UK’s Aveva and France’s Schneider Electric call off planned merger citing risk
The proposed merger between French electrical giant Schneider Electric (SCHN.PA) and Britain's energy industry software provider Aveva (AVV.L) has been called off. The companies said the deal was too “risky and expensive.” They said talks were being called off under mutual consent and no break away fees is involved.
The two companies inked a non-binding agreement in July by which Aveva would have got Schneider’s industrial software business and 550 million pounds or about US $834 million (AU$1.16 billion) in cash at the current exchange rates, reports Reuters.
Aveva was founded in 1967 as a spin-off from Cambridge University and makes software for designing oil rigs, ships and nuclear power stations. Schneider is into electric components and energy management systems.
“The anticipated uplift in shareholder value was unlikely to have been realised to the extent previously considered,” Aveva said.
In a reaction, Kepler Cheuvreux analyst William Mackie said scrapping the deal is a good move by Schneider.
“It avoids pursuit of a complex industrial software strategy and consent to a premium price at a time when Aveva's core markets are experiencing deteriorating demand,” the analyst noted.
Risk element
For Aveva, the merger was posing the risk of reducing its exposure to oil and gas markets, which is 45 percent of its total revenue. That segment is already under pressure from falling oil prices and low demand in rigs design work.

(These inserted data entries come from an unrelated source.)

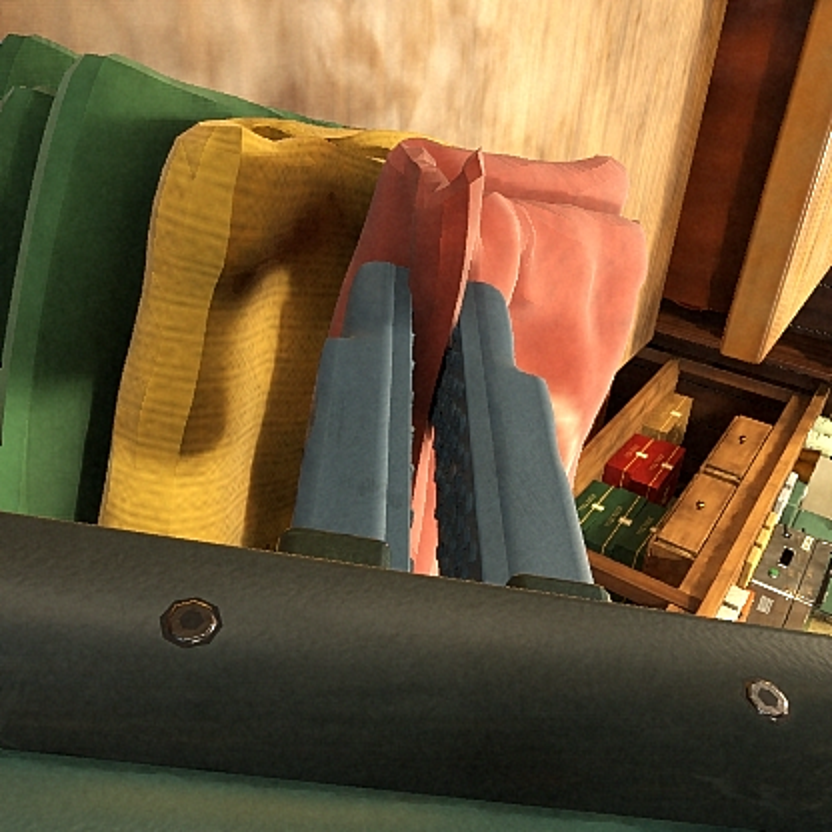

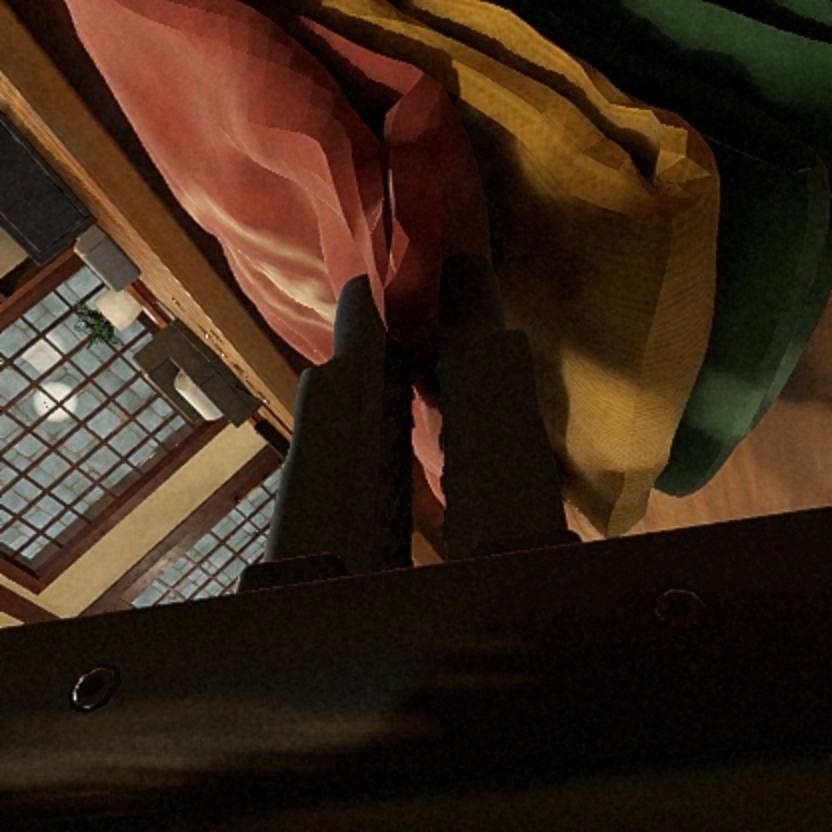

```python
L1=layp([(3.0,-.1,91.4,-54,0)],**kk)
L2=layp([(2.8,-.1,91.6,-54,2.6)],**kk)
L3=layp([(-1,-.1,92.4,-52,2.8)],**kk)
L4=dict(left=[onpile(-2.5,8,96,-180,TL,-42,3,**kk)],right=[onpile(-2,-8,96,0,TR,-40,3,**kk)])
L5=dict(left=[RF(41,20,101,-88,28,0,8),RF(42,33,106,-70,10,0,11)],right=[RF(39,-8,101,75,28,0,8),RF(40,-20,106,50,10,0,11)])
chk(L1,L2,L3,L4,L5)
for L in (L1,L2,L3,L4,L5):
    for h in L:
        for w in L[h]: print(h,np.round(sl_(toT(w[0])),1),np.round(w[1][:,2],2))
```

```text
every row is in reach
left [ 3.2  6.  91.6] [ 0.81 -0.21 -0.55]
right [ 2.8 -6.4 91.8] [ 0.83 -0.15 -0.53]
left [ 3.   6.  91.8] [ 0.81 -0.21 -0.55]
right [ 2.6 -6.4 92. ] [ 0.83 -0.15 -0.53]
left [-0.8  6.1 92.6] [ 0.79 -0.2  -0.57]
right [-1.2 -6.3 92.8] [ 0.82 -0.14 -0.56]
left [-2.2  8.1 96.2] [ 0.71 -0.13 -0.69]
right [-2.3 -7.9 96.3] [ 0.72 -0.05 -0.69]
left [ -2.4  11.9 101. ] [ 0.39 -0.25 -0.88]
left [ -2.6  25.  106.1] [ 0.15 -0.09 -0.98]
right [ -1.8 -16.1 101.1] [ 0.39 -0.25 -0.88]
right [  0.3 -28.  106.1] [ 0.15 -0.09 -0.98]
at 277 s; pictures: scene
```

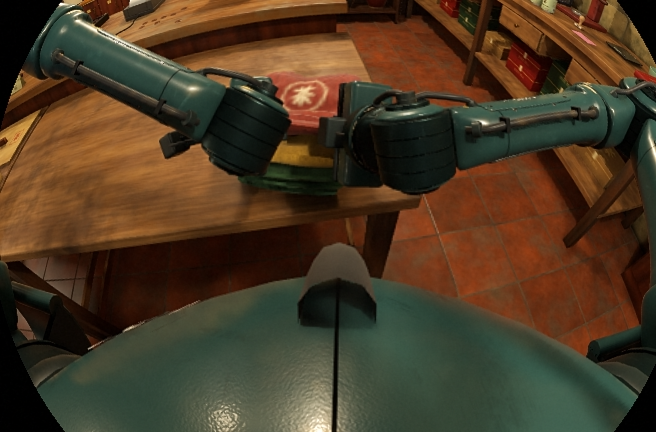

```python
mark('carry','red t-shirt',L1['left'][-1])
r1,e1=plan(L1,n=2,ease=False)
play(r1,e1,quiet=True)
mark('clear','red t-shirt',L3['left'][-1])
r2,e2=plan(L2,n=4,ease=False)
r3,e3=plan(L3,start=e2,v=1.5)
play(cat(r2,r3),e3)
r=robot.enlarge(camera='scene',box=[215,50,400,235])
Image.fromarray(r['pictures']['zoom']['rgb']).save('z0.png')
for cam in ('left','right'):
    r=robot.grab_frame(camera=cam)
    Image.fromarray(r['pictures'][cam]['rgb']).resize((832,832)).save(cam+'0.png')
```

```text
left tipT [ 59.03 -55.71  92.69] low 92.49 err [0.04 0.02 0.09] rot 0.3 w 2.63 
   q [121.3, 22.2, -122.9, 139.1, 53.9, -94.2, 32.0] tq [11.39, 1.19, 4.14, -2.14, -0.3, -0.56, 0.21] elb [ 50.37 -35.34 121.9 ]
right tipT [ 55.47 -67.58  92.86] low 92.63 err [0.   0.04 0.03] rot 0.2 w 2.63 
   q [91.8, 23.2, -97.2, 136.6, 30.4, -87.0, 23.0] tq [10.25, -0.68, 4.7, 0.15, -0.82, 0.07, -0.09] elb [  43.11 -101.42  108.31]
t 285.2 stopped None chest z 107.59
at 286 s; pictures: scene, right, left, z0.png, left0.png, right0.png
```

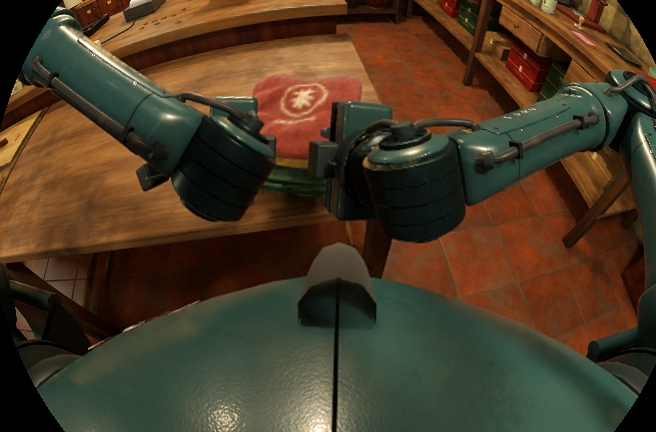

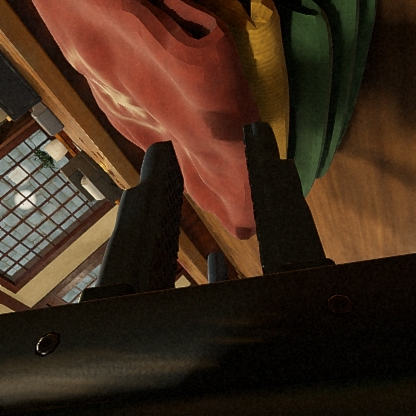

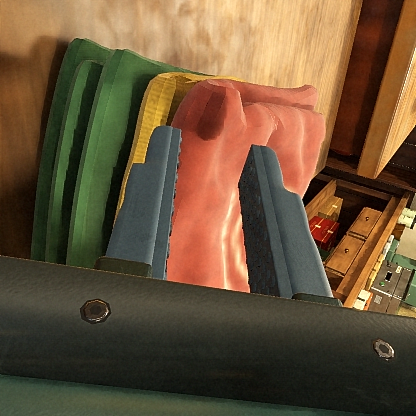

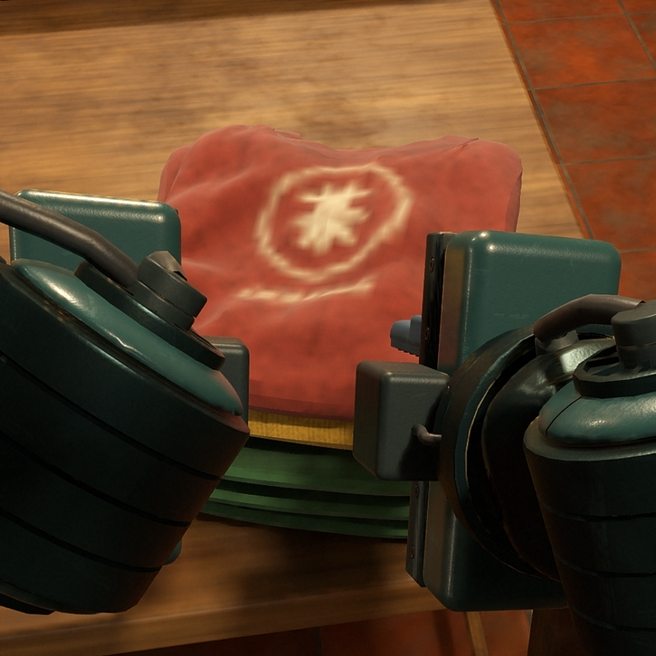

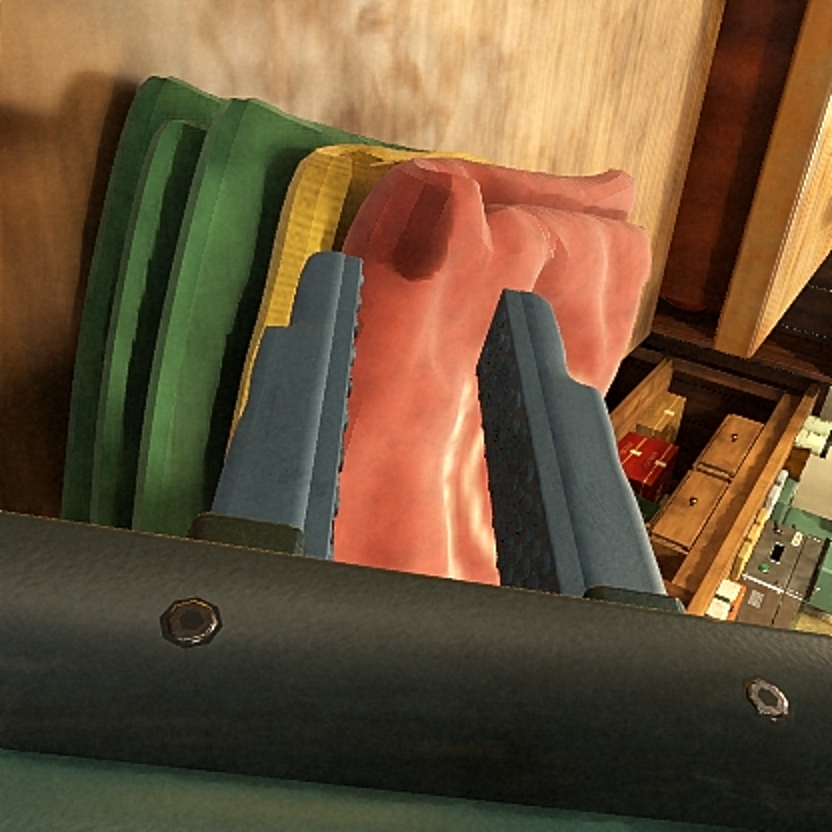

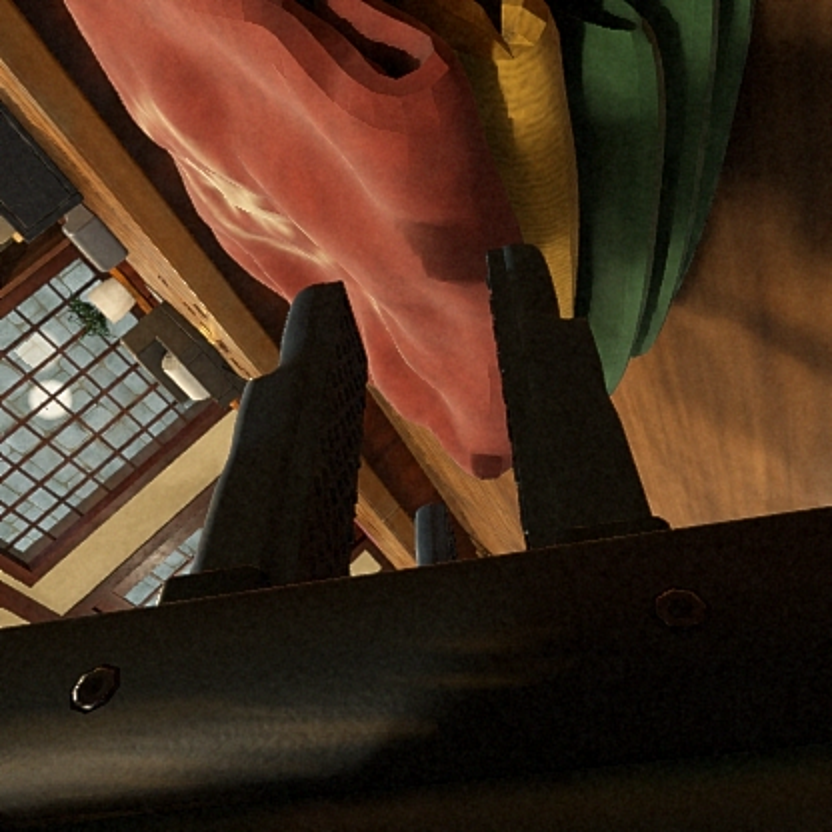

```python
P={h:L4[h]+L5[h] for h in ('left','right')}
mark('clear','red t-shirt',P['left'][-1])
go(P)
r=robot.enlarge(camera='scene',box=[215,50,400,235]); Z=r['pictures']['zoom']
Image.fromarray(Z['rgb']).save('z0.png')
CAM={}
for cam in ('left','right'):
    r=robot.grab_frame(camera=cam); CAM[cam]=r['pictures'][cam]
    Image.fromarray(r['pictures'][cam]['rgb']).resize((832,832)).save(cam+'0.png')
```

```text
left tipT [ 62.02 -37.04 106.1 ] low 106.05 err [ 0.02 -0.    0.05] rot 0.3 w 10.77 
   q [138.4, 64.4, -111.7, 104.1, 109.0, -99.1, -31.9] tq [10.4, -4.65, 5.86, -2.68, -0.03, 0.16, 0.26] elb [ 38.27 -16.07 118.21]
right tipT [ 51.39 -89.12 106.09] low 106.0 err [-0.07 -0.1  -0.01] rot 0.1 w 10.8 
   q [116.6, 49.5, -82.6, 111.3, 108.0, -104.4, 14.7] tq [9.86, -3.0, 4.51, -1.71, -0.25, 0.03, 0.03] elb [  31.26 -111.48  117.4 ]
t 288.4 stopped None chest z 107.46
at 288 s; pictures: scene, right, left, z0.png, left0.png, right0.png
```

“The risk element got beyond bearable from our shareholders' point of view,” Aveva chief executive Richard Longdon told the Telegraph . He said the software assets that Schneider wanted to merge with Aveva were very much intertwined with Schneider. Separating them as a freestanding business was more complicated than originally envisaged, he added.
Integration challenges
“During the due diligence process, significant integration challenges were identified that could not be overcome without considerable additional risk and cost,” Aveva said in a news release, added New York Times.
The news of scuppered deal tumbled the share price of Aveva by nearly 36 percent in London on Tuesday. Aveva maintains that the highly complex structure of the proposed transaction will not help in giving the anticipated boost to shareholder value than previously envisaged. The deal would have given Schneider Electric a 53.5 percent stake in Aveva with the transaction becoming a classic case of reverse merger under the UK takeover rules.